My faith towards unconstrained individual-liberty/freedom and pure democracy has shaken as well. let’s do not forget – it was democratic court of Athens that sentenced Socrates to death by drinking hemlock!
According to Greek thinkers such as Aristotle and Polybius (as well as America founding fathers James Madison and Alex Hamilton), balance within government is necessary to preserve liberty. The government that best reflects human nature, in this view, blends the elements of:
- Monarchy (a strong executive)
- Aristocracy (an independence judiciary that could and should overrule the “popular will” if it destroyed liberty) and
- Democracy (a strong legislature)
But they have to stay in balance, because an excess or corruption of any one of these elements will destroy liberty, by becoming, respectively:
- Tyranny
- Oligarchy or
- Mob rule
Quoting from a special report on the “Perils of Democracy” (from the Economist):
Thus Aristotle considered Rome balanced, but Athens during the time of Socrates to be too democratic to be stable. In Alexander Hamilton’s day, French Revolution might illustrate the point even better: tyranny and oligarchy gave way to mob rule, which gave way to another tyranny (Napoleon), without any intervening liberty in more than motto. Democracy was inherently unstable because it led to mob rule (in the same way that monarchy deteriorated into tyranny and aristocracy into oligarchy). Those three elements, monarchy, aristocracy and democracy, thus had to be balanced for a state to remain free, they argued. Rome (before the emperors) became the prime example of such a mixture. It was a republic, a “public thing”, but not a democracy, a thing “ruled by the people”. It had executives (in the shape of two annually elected consuls), an elite in the senate, and outlets for the vox populi in the popular assemblies.

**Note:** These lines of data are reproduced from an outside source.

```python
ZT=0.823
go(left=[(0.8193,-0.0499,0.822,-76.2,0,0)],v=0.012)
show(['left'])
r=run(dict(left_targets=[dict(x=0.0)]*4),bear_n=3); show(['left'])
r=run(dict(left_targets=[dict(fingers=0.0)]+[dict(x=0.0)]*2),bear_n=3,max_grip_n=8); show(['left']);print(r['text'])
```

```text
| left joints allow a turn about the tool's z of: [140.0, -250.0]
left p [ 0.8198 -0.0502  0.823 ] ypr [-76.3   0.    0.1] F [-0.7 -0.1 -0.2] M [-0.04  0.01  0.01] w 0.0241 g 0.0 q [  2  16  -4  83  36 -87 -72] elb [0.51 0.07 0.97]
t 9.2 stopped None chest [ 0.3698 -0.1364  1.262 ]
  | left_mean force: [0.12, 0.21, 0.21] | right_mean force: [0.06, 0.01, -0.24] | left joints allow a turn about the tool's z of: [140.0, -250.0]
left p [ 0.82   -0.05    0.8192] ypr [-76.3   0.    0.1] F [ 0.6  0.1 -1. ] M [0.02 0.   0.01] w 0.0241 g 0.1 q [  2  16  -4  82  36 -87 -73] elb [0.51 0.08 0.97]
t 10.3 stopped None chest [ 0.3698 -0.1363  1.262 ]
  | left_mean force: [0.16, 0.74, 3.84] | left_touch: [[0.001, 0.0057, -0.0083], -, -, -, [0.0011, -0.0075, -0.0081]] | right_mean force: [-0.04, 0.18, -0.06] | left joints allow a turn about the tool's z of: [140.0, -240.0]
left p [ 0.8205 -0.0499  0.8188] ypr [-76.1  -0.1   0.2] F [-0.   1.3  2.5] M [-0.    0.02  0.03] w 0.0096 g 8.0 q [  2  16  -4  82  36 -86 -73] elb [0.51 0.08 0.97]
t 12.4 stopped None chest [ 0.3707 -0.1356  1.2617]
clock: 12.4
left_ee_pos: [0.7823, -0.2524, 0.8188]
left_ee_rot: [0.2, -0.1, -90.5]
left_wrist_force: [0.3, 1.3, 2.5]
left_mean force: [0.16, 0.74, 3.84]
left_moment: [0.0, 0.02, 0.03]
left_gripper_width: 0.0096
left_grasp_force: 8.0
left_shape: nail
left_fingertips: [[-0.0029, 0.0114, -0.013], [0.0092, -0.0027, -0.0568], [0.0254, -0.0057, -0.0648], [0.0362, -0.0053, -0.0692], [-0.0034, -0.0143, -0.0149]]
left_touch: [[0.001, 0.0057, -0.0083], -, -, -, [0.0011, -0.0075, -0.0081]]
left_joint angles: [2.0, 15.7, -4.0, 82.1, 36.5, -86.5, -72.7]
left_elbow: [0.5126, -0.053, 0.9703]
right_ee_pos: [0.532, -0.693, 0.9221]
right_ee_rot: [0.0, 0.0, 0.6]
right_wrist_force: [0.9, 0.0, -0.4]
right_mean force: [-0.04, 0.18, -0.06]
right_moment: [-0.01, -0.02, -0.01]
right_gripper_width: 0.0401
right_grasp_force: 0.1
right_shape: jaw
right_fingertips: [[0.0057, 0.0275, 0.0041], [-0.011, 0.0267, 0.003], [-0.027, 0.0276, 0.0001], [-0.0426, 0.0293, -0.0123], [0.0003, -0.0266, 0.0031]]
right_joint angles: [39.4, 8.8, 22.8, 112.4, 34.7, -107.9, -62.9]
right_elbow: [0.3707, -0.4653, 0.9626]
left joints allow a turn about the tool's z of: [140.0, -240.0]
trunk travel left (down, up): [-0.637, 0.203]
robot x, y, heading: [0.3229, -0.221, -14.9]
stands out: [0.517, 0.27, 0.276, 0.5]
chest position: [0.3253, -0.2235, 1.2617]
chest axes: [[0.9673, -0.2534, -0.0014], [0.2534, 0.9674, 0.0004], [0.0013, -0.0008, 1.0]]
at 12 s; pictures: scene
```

I was in awe by the bursting talents of Hamilton and Madison while reading Federalist Papers, which was about how indirect America democracy should be. Hamilton and Madison explained why they wanted a republic, not a democracy – they feared tyrannical minorities and majorities equally.
Hamilton put it brilliantly in the opening of Federalist Paper:
An over-scrupulous jealousy of danger to the rights of the people, which is more commonly the fault of the head than of the heart, will be represented as mere pretense and artifice, the stale bait for popularity at the expense of the public good. It will be forgotten, on the one hand, that jealousy is the usual concomitant of love, and that the noble enthusiasm of liberty is apt to be infected with a spirit of narrow and illiberal distrust. on the other hand, it will be qually forgotten that the vigor of government is essential to the security of liberty; that, in the contemplation of a sound and well informed judgement, their interest can never be separated; and that a danerous ambition more often lurks behind the specious mask of zeal for the rights of the people than under the forbidden appearance of zeal for the firmness and efficiency of government. History will teach us that former has been found a much more certain road to the introduction of despotism than the latter, and that of those men who have overturned the liberties of republics, the greatest number have begun their career by paying an obsequious court to the people; commencing demagogues, and ending tyrants.
“Statism is an ideology and all ideologies are variations on human lifestock management practices.”